Cruel monarca
El reino moría de hambre por la miseria en la que su cruel monarca los había hundido. El reino gritaba en silencio con ansias de libertad, de una mejor vida. Mientras tanto, aquel que cargaba con el poder absoluto sobre sus hombros, simplemente miraba desde lo alto de la torre más alta de su custodiado castillo sentado en su trono dorado a sus súbditos morir y el rey no movía ni un dedo para evitarlo.
Historias rondaban por las calles del reino, historias que decían que aquel que se atreviera a entrar al castillo pidiendo, rogando, implorando clemencia por parte del cruel monarca, nunca salía del castillo. Se decía que aquellos ingenuos que osaban molestar al rey terminaban como alimento para sus cien sabuesos. Rumores circulaban de que tanta maldad sólo podía ser concebida por un demonio, el reino estaba condenado por la palabra del rey que en realidad se trataba de un engendro del inframundo.
Pero nada más alejado de al cruel realidad. El cruel monarca era un simple humano de carne y hueso parido por una doncella de sangre roja, engendrado por un difunto rey. Podría ser un humano capaz de morir de hambre y de frío, pero tenía poder. Su poder era absoluto e incuestionable de proporciones monstruosas. Una palabra suya podría bastar para salvar o condenar más al reino.
Una noche llena de nubes oscuras, una chispa de rebeldía encendió el barril de inconformidad y hambre de justicia. Una noche en la que la gente se levantó y se puso en contra de su cruel monarca. Armados de valor y protegidos por la esperanza, el pueblo marchó al castillo y se abalanzó contra el ejército real.
Sangre de ambos ejércitos comenzó a pintarse en las puertas y el atrio del castillo. Fuego comenzó a correr entre los ladrillos de aquella fortaleza que protegía al causante de tanto sufrimiento.

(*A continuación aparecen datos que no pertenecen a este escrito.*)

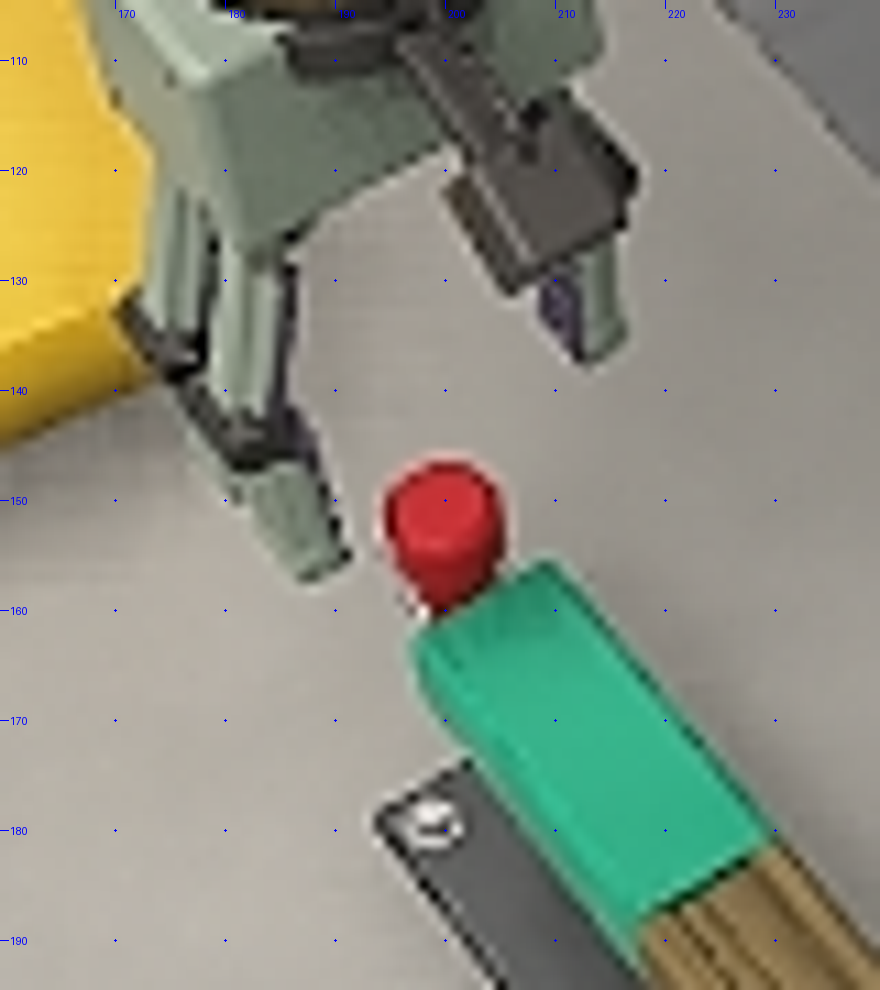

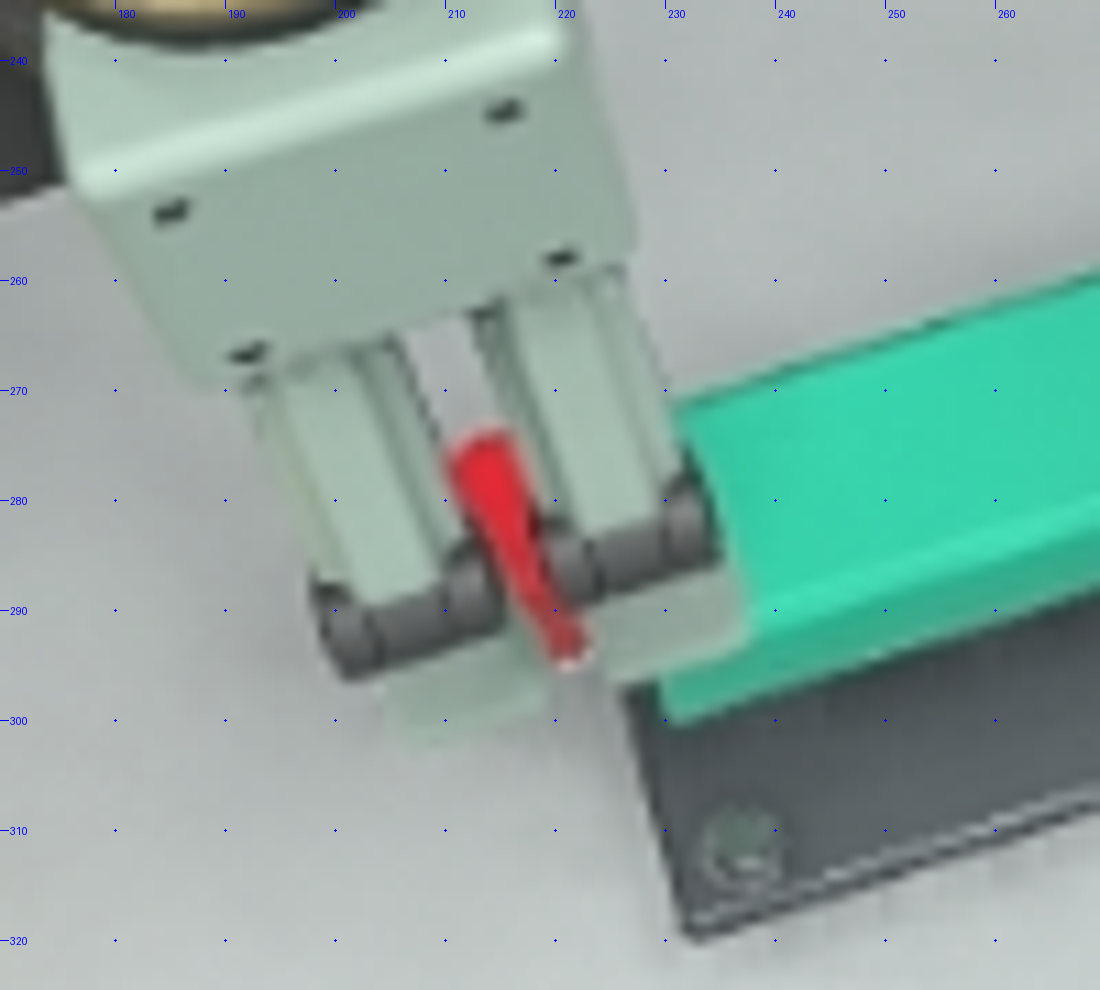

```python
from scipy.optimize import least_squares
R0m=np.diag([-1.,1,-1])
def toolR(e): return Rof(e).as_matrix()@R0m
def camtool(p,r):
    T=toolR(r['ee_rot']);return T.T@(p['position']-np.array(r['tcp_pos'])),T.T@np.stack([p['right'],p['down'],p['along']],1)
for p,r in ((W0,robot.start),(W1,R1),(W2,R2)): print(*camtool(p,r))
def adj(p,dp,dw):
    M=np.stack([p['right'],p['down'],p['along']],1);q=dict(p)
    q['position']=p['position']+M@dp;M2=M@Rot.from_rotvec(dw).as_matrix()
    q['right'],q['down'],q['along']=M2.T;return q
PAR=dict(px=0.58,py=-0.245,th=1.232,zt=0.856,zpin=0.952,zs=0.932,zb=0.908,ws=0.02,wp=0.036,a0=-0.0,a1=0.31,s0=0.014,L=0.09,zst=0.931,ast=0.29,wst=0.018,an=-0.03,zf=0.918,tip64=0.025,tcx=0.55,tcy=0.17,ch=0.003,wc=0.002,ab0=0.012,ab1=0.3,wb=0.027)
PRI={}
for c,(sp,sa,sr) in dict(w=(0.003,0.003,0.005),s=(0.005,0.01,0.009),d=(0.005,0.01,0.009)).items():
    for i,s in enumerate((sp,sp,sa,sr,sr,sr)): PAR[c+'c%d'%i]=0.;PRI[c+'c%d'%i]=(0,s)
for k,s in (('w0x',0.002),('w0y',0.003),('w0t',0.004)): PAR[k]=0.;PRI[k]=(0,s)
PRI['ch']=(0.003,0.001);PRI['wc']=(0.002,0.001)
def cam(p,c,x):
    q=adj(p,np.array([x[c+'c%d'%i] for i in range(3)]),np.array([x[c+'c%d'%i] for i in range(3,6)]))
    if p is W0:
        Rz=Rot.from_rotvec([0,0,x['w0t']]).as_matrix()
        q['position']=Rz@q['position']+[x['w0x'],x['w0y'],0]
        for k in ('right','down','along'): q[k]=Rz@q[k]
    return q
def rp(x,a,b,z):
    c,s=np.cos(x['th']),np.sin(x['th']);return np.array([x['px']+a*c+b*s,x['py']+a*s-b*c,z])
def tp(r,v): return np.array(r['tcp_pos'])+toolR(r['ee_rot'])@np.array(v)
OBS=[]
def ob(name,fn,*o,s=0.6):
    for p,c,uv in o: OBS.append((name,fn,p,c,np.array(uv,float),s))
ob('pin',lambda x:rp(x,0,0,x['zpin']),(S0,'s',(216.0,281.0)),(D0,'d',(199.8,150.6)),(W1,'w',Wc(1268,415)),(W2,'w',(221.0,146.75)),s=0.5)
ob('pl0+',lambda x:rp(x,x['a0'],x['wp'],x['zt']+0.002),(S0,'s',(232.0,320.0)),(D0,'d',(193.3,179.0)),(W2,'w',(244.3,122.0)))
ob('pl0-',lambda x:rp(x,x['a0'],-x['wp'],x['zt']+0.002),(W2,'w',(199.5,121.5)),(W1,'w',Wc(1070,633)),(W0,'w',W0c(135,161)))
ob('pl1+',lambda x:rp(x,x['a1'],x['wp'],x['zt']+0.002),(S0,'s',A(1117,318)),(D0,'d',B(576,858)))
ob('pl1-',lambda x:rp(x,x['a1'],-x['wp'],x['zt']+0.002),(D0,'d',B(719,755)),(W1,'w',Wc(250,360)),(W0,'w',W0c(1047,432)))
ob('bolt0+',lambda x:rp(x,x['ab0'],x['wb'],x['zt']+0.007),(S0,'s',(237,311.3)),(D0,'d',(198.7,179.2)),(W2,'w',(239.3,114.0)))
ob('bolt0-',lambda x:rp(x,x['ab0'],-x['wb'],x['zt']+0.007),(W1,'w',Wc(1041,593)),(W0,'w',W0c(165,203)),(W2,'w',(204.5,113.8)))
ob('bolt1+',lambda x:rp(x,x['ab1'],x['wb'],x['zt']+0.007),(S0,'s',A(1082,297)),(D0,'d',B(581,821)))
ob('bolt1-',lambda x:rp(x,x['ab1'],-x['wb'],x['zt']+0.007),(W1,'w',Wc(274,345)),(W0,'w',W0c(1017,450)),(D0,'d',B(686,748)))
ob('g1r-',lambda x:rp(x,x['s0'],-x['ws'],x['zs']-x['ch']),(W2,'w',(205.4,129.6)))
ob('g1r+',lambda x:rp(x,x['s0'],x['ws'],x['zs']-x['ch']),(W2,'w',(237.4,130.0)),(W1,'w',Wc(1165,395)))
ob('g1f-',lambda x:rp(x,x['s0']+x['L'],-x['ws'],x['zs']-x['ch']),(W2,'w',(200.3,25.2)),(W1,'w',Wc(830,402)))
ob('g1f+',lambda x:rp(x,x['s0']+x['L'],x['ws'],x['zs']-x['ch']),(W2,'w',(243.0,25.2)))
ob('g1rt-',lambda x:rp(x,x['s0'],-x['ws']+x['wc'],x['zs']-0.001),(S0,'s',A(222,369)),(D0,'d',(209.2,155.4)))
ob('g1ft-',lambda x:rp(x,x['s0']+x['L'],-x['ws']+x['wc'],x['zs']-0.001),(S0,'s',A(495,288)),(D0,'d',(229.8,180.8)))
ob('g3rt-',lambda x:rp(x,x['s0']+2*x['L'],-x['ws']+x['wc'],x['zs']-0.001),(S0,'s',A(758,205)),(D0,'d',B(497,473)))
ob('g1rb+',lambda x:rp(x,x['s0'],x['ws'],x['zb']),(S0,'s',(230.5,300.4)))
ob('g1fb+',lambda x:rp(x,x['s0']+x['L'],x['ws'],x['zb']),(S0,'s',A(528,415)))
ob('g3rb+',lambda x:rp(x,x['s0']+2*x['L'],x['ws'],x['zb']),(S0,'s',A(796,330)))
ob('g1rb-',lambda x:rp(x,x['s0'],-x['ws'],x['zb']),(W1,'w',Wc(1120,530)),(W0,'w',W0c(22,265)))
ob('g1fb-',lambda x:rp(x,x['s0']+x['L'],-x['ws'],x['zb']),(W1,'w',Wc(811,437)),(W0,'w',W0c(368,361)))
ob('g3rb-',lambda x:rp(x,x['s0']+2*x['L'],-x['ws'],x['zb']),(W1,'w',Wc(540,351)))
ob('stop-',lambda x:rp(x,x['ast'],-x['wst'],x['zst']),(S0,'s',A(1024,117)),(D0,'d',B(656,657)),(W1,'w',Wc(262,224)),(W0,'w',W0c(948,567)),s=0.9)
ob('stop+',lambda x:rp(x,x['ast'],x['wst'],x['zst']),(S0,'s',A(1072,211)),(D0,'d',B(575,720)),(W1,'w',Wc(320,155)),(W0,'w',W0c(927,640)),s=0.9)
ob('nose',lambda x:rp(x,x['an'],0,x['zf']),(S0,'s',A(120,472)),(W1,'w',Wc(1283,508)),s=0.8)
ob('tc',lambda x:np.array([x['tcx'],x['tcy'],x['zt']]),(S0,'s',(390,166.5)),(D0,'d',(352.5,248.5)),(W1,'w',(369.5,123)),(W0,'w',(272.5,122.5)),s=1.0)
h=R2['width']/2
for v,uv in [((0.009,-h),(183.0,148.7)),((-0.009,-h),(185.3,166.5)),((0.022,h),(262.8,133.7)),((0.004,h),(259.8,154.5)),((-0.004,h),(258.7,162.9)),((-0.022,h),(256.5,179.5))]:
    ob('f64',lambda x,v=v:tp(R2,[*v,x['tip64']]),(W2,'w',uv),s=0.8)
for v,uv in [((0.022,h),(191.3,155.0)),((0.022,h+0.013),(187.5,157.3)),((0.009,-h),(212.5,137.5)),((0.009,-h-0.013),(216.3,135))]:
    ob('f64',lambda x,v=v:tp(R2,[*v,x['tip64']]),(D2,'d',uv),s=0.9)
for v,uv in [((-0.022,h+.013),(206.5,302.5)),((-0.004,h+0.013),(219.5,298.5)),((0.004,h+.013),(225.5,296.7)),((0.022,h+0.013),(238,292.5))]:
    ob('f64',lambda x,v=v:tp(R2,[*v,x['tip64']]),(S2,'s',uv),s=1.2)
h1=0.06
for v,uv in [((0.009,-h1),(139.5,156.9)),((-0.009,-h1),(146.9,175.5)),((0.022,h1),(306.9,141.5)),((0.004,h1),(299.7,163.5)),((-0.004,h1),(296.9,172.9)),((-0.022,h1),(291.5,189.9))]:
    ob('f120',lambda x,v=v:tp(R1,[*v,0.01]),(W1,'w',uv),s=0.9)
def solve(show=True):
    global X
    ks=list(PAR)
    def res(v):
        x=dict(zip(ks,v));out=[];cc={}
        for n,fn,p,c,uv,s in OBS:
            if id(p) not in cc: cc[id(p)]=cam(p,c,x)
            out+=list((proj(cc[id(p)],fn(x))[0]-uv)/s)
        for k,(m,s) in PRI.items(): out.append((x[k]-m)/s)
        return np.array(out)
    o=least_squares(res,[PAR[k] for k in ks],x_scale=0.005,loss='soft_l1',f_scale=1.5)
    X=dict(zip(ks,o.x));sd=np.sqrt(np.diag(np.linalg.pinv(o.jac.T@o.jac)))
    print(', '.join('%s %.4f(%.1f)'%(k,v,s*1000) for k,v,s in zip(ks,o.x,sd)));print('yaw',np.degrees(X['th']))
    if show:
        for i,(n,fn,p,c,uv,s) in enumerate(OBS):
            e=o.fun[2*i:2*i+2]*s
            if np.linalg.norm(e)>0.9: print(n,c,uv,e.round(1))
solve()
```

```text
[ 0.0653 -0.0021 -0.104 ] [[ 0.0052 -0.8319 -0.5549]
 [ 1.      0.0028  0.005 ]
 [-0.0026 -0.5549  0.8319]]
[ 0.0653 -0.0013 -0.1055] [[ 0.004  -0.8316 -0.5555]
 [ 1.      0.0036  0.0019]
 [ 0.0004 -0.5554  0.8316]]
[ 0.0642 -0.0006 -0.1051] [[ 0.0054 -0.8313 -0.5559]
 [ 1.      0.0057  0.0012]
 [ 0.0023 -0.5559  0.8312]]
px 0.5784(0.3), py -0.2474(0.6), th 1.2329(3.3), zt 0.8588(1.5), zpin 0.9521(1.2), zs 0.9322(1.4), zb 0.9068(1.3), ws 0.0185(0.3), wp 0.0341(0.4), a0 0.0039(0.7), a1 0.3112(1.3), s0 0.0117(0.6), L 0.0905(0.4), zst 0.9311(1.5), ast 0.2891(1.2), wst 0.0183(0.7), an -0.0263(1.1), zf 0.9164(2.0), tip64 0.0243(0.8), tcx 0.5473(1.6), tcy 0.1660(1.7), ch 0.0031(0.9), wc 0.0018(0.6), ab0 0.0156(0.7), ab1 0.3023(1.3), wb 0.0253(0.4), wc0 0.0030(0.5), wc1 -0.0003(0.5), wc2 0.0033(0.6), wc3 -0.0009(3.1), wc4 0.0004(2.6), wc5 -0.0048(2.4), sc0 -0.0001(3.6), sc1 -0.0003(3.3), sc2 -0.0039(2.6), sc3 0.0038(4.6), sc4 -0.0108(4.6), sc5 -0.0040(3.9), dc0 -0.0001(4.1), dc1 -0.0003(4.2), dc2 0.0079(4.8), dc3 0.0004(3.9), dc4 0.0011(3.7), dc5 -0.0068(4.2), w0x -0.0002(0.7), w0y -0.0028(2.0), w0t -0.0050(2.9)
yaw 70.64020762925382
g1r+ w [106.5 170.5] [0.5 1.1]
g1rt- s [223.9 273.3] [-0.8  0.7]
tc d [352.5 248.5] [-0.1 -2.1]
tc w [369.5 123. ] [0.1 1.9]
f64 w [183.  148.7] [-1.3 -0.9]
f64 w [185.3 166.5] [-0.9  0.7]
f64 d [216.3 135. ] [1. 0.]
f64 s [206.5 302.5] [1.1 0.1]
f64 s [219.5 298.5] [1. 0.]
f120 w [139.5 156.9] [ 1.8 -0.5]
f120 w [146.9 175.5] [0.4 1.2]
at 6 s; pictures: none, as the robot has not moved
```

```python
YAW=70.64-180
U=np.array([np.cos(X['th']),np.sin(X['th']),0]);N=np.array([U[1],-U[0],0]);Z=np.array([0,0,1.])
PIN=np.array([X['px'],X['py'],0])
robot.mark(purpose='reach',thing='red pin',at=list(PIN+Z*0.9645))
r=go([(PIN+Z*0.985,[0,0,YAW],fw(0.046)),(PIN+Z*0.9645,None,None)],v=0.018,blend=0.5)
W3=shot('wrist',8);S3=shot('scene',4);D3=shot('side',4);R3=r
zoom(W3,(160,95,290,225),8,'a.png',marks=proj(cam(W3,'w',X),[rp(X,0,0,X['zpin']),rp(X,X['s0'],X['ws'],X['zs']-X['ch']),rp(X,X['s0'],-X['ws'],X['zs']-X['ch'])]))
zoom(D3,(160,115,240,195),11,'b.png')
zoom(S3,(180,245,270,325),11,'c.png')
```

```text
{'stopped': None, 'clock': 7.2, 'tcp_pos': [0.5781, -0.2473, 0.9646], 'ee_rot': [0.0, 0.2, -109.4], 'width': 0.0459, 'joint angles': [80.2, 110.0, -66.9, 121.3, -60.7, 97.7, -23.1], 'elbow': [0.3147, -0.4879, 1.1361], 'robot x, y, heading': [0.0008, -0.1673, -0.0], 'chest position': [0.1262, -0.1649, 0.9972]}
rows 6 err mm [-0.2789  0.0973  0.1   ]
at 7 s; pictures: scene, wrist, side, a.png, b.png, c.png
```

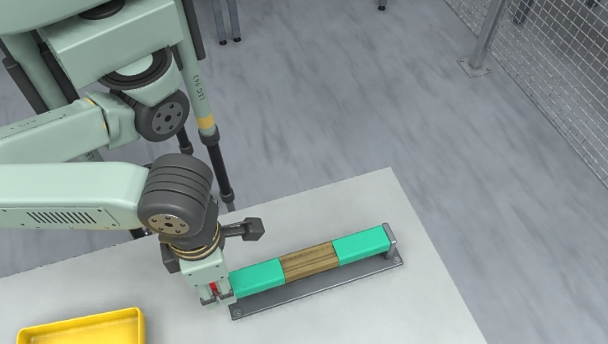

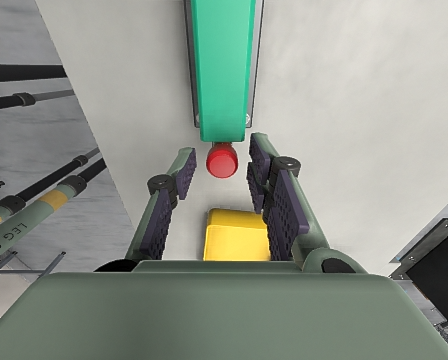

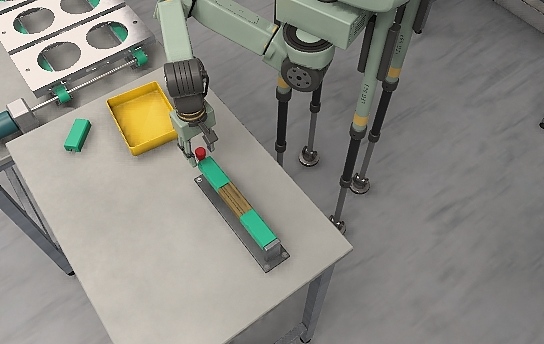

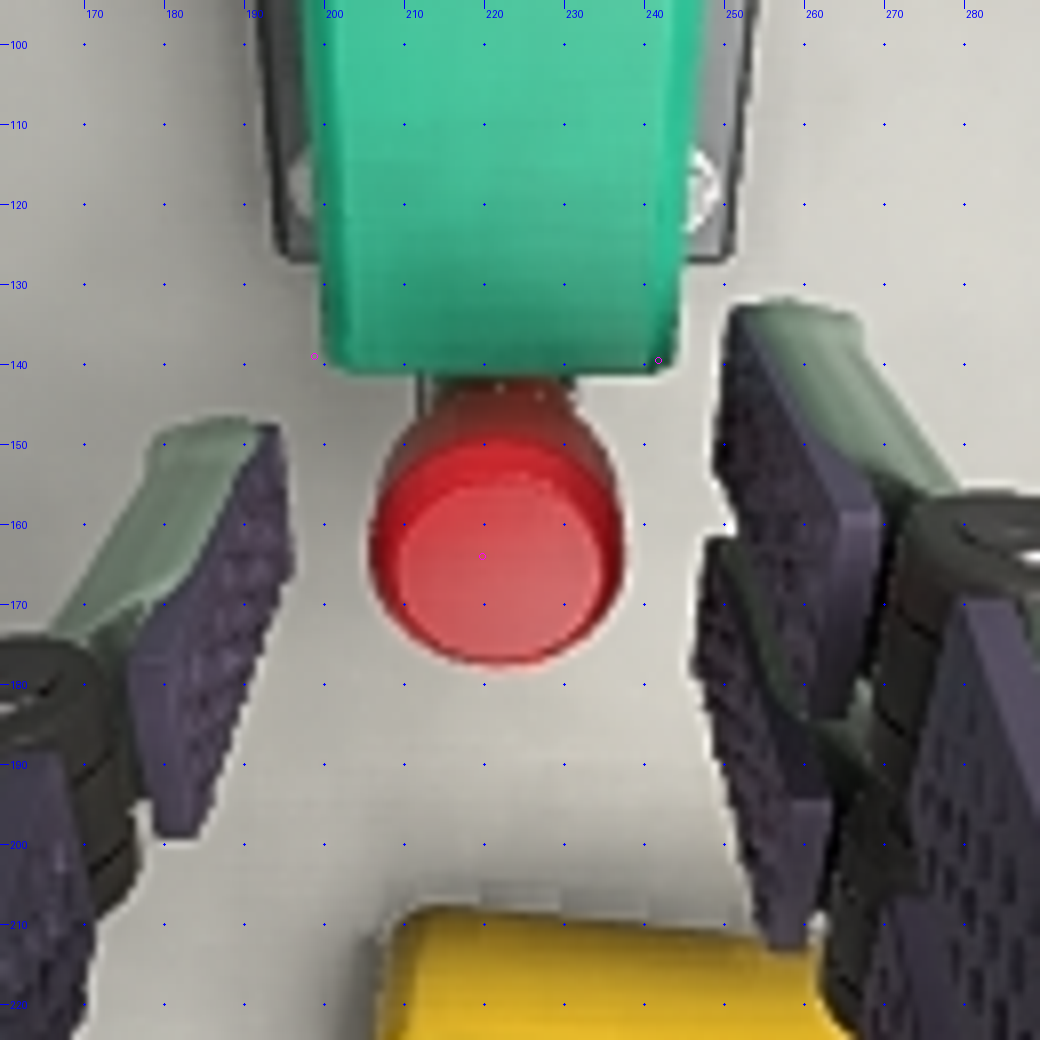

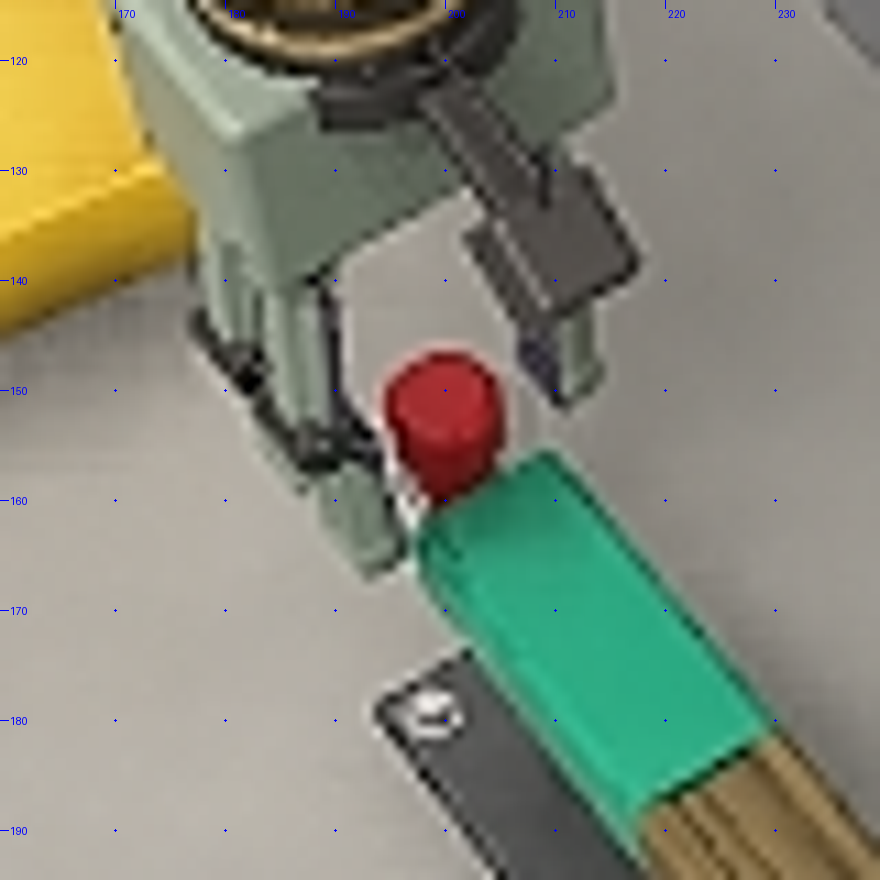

El alboroto despertó al cruel monarca de su sueño. Molesto por el alboroto, exigió una explicación al primer guardia que se encontró. «Un levantamiento por parte de los súbditos, atacan el castillo y amenazan a la realeza», fue la respuesta que recibió Su Real Majestad. «Mátenlos a todos» fue lo que él ordenó a la vez que un trueno estalló en el cielo.
Los guardias como fieles borregos que siguen al pastor sin cuestionar por el poder que éste ejerce sobre ellas, los guardias asienten ante cualquier exigencia que el cruel monarca proclame. La sentencia ya estaba dicha.
Una lluvia torrencial cayó sobre el reino pero no cayó el objetivo del pueblo por mucho que fuera inútil pelear contra el metal de los guardias. Uno a uno de los rebeldes cayó, aunque pudieron penetrar el interior del castillo, no lograron nada más que encontrarse con su muerte. Y mientras tanto, aquel que cargaba con el poder absoluto sobre sus hombros, simplemente miraba desde lo alto de la torre más alta de su ensangrentado castillo sentado en su trono dorado a sus súbditos morir y el rey no movería ni un dedo porque solamente estaría ahí para presenciarlo.